苛立ちや諦めに満ちたメゾン・ド・モナコが、今は明るく変わろうとしている。

だから、怖かった。距離が近づけば、この手がまた誰かを傷つけてしまうかもしれない、その時、自分にはもう行く場所はない。皆が変わろうとしている中で、自分の存在がいつか毒になるんじゃないかと思って、怖かった。

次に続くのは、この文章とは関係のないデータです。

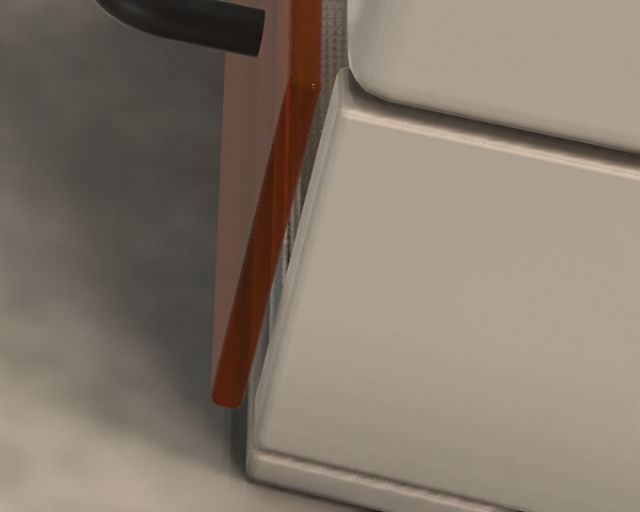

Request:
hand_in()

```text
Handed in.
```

それなのに、なずなは怖れず向かってくる。真っ直ぐにその心に触れてくる。誰かの為に必死で、目を逸らしたくても、逸らせなくて。

伸ばされる手を、掴んでしまいたくなる。

許されていいのかと、願ってしまう。


伏せた視線を上げると、なずなはフウカの言葉を静かに待っているようだ。この気持ちの揺らぎすら、共に乗り越えようとしてくれているかのようで、フウカは何だか心強かった。



「…あなたはもう、アパートの住人じゃないですか」


そうフウカが言えば、なずなは嬉しそうに表情を緩め、はい、と笑顔で頷いた。

その笑顔に頼りたくなってしまい、フウカは繋がる手に視線を落とした。


「…僕は強くなれるでしょうか」

「強く?」

「もう、大切な人を傷つけたくないんです。このグローブは、戒めでした」


ぎゅ、と力のこもる手に、なずなは力強く頷いた。


「なれますよ!傷と向き合うフウカさんは、もう十分強いと思います!大丈夫、大丈夫ですフウカさん」


フウカはきょとんとしてなずなを見つめたが、それはすぐに笑顔に変わった。


「…ありがとう」


それは、とてもキレイな笑顔だった。






二人が少しの照れくささを引き連れてキッチンカーに戻ると、いつもある長蛇の列が嘘のように、紫乃(しの)のキッチンカーの周りだけ客がいなかった。


「え、どういう事ですか!?」

「あ、お帰りーお二人さん」


にこりと手を上げる春風に対し、紫乃の顔は悲壮感に溢れている。


「どうしてお客さん来ないんだろう…俺、何かしたかな、知らない所で食中毒とか!?どうしよう…」


頭を抱える紫乃の隣で、春風はこっそり手を叩く。すると、どこからともなく人が集まり始め、途端に店は賑わいを見せた。


「…まさか」


ジロ、と睨むフウカとなずなに、春風はカラリと笑ってみせ、フウカの背中を押した。


「ほら、お客さんが待ってるよー、フウカ君!」

「あなたね…」

「良かった!早くフウカ君!この店は君が居なきゃダメなんだ…!」


嬉々として動き出す紫乃に手を引かれ、フウカはエプロンを巻き手を消毒する。その手はまだグローブがはめられたままだけど。


「じゃ、家で待ってるよー」


春風の声に振り返り、その隣で手を振るなずなを目に留め、フウカは元気に「はい」と頷いた。